When the two Mikes and I thought about opening an agency, we thought we’d give it a trial run first.
Mike Greenlees briefed me to do a pitch on Holsten Export.
I did a TV campaign and showed it to Mike.
He said “This is really good example of the sort of work everyone is doing for beer right now. I’ll have no trouble selling this. But it doesn’t frighten me. I’m not thinking ‘How the hell am I going to sell it?’ Can’t you do something like that, something that scares me?”
I could have kissed him.
Right there I wanted to open an agency and work with this guy.
So we did.
And the work I subsequently did won the pitch too.
And lots of awards.
Now let’s look behind that story to the relationship between creatives and suits.
I would never admit it, but in my heart of hearts I knew the work I had done the first time was boring.
I was even a bit embarrassed about it.
But like any creative I can’t admit that, even to myself.
What Mike could have said, which would have been equally true, is “This work is dull. It’s what everyone else is doing. Can’t you do anything a bit more exciting than that? Is that the best you can do?”
That would have been equally true, but it wouldn’t have been very likely to get the result Mike wanted.

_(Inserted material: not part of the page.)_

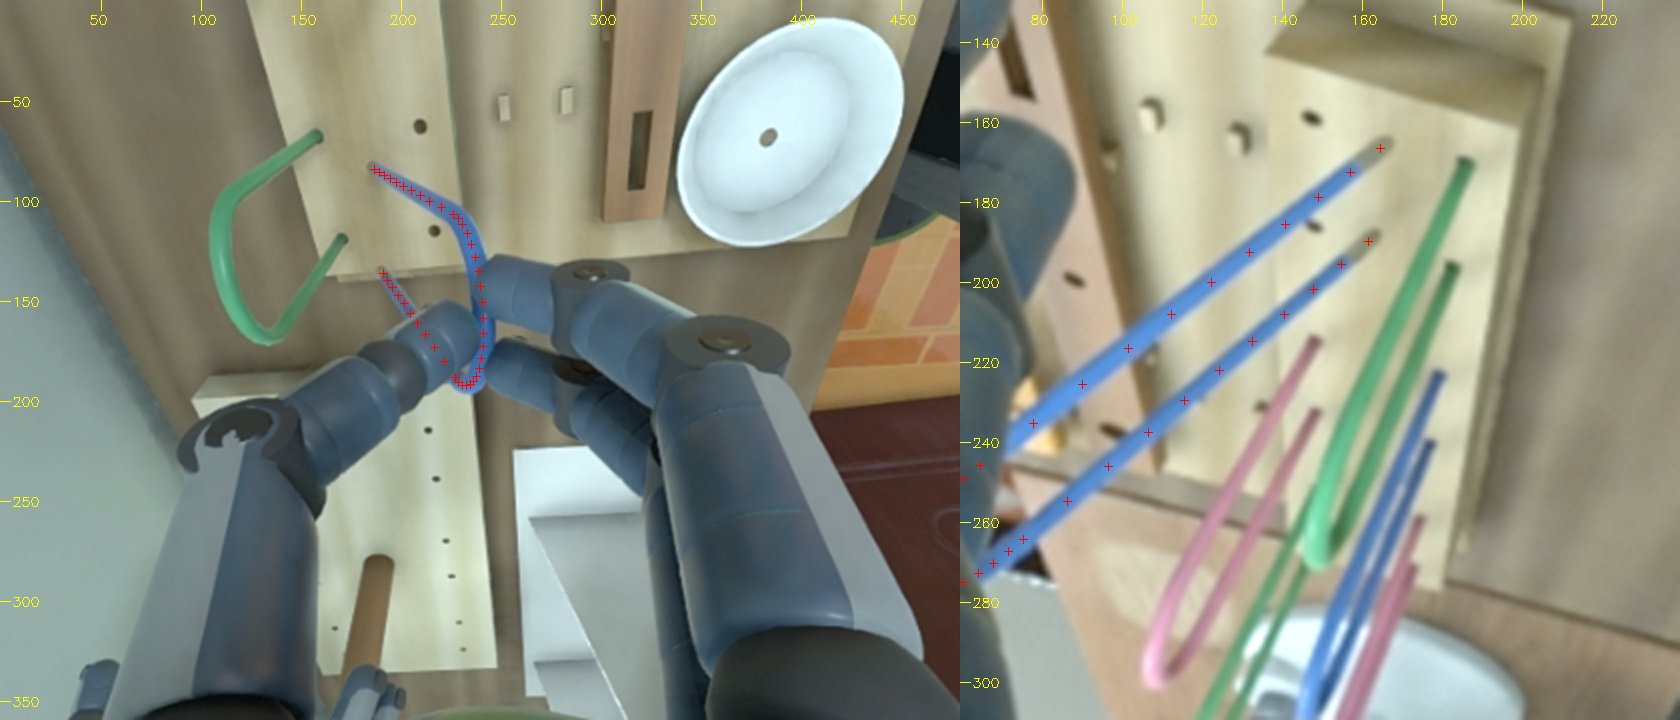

I’d have said “Fuck off” and stormed out.
Mike didn’t say that, he didn’t put me down.
He gave me a challenge that no creative guy could resist “Can’t you scare me?”

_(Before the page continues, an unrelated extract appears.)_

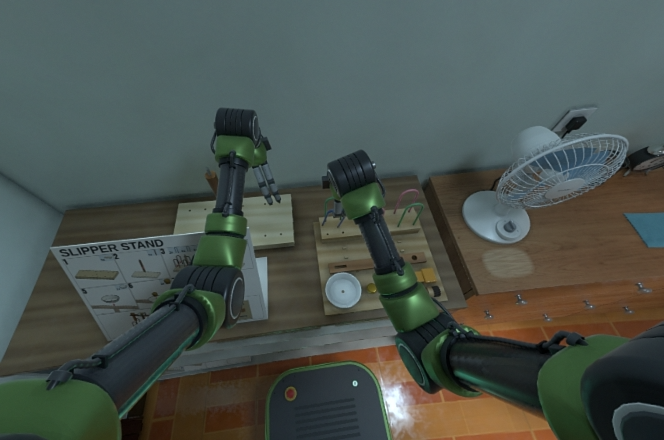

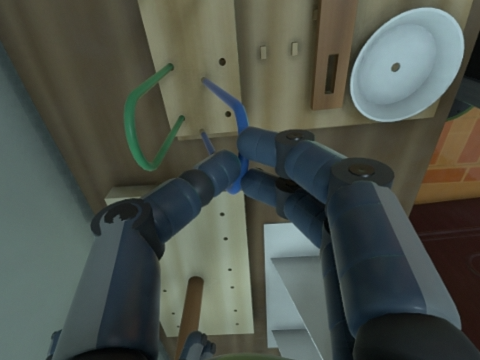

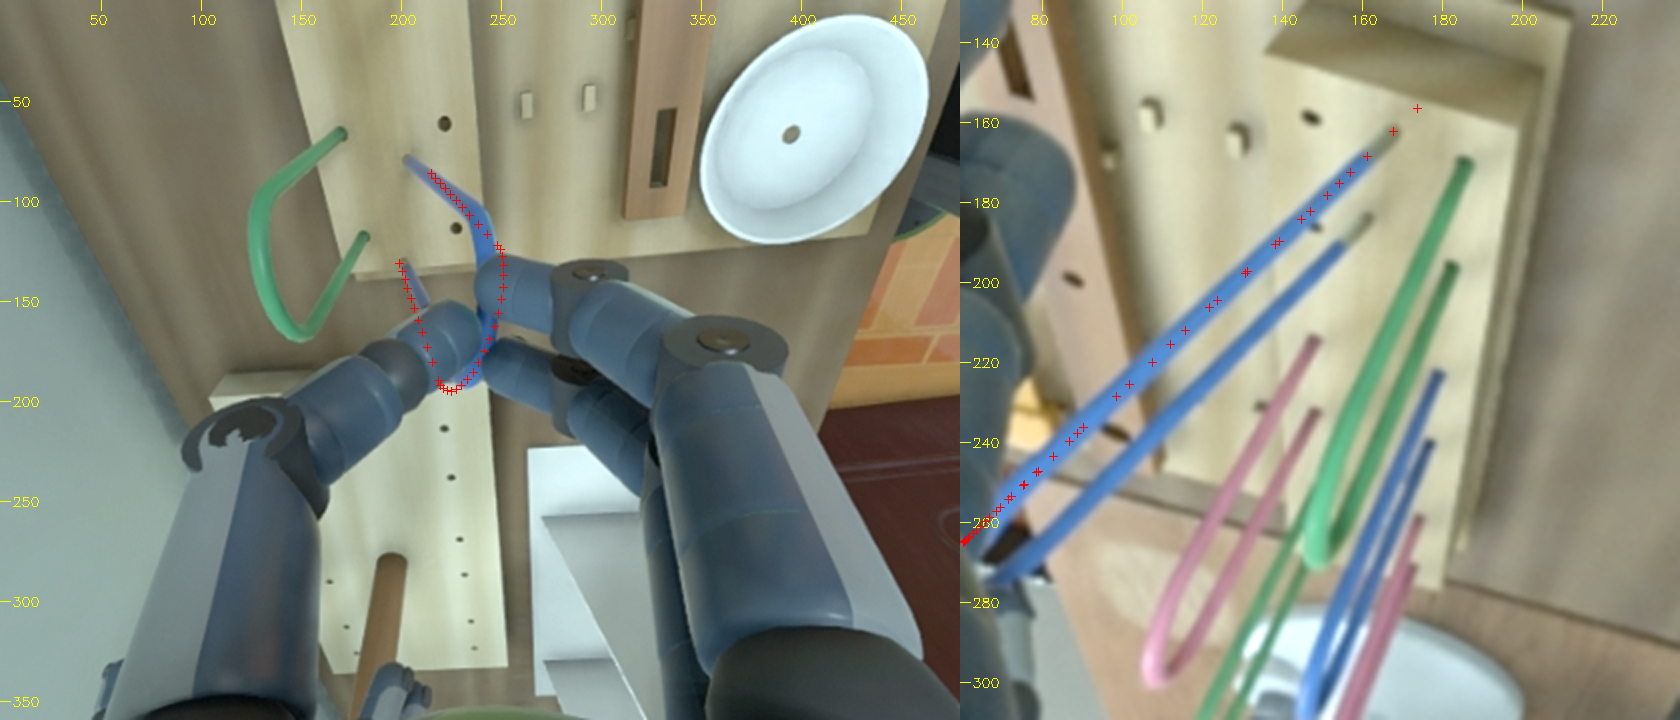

Suddenly, instead of being deflated I’m excited, thrilled.
I can’t wait to start work on a new campaign.
Mike is doing what all the very best account men do for creatives.
He’s making me believe I’m better than I am.
Exactly what the very best football managers do for their players.
He’s making me play at the top of my game.
Most account men, clients, creative directors, planners can’t do that.
They think it’s their job to be a ball and chain.
To hold the creatives back.
To reign them in and curb their worst excesses.
They would never dare to say “Shock me” to a creative.
They’d be terrified of losing control.
One of the main reasons CDP was the best agency in London (if not the world) for two decades was Frank Lowe.
Frank was the CEO and a suit, but he was like Alex Ferguson to the creatives.
He didn’t expect you to play down to a safe, easy to sell, level.
He expected you to be amazing, outrageous, surprising.
Don’t bring him anything that wasn’t frighteningly good.
And the better it was, the harder it was to sell.
And Frank knew only the best suits could sell it.
And Frank (like Mike Greenlees, or Tim Bell at Saatchi’s) knew he was one of the best.
The worst crime wasn’t to be wrong.
The worst crime was to be dull.
That’s largely what’s happened to advertising nowadays.
We work down to the level of what the suits/planners can easily sell.
Down to the level of what clients can easily buy.
We do work that’s predictable, comfortable, unchallenging.
So that’s what runs.
Just like the campaign I did before Mike said “Scare me”.
The creatives make the great work.
But the suits make the creatives make the great work.